I suspect Christadelphian Memorial Services in some parts of the world are not of the same form as in North America. I suppose the worship in Malawi takes a different local flavor than in Meriden (where I was baptized). Our religious culture now comes from a UK background, put through a New England filter—think Scottish Presbyterian as interpreted by Puritans!
In that light, I suppose we are lucky to have music still—but no guitars, please! My religious upbringing was as a Roman Catholic, where services were conducted in a foreign (dead) language. If you didn’t have a missal that translated it, the service was incomprehensible. Yet, there were times I did feel at home.

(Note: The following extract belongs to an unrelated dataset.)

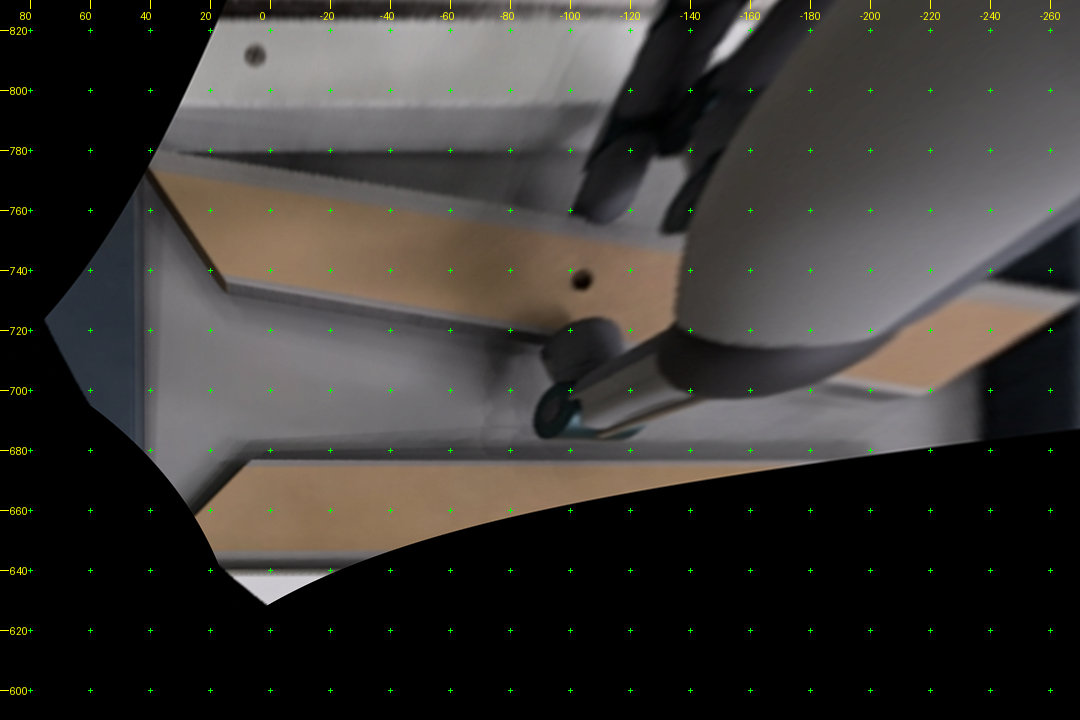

Cultures exist on both macro and micro levels. Nations have cultures, as do religious bodies (macro), but so do individual ecclesias and families (micro). Psalm 84 is all about the joy believers should have but says little, if anything, about how that joy should be expressed.
It’s impossible to imagine trying to develop a common worship culture across our worldwide group. In fact, this is a very good thing, perhaps even divinely inspired. The Bible has a lot to say about externals versus internals. Jesus upbraided the Pharisees like this,
Woe to you, scribes and Pharisees, hypocrites! For you are like whitewashed tombs, which on the outside look beautiful, but inside they are full of the bones of the dead and of all kinds of filth. (Matthew 23:27).
God told Samuel about Saul,
But the LORD said to Samuel, Do not look on his appearance or on the height of his stature, because I have rejected him; for the LORD does not see as mortals see; they look on the outward appearance, but the LORD looks on the heart. (1 Samuel 16:7).
Jesus told his disciples,
But what comes out of the mouth proceeds from the heart, and this is what defiles. (Matthew 15:18).
James warns the early church about judging based on external appearances:
My brethren, do not hold your faith in our glorious Lord Jesus Christ with an attitude of personal favoritism. For if a man comes into your assembly with a gold ring and dressed in fine clothes, and there also comes in a poor man in dirty clothes, and you pay special attention to the one who is wearing the fine clothes, and say, “You sit here in a good place,” and you say to the poor man, “You stand over there, or sit down by my footstool,” have you not made distinctions among yourselves, and become judges with evil motives? (James 2:1–4 NASB 1995).
What matters to God is the inner joy we are supposed to feel when coming home to Him. Do our hearts leap for joy? If so, it matters little if our feet do not. Do we have hymns of praise in our souls? If so, it matters little if our vocal cords do not.
Questions like “Should we approach God with reverence and fear?” or “Should we make a joyful noise to God?” have an easy answer and the same answer—an emphatic YES!
Kevin Flatley,
Pittsburgh Ecclesia, PA
- All Scriptural citations are taken from the New Revised Standard Version, unless specifically noted.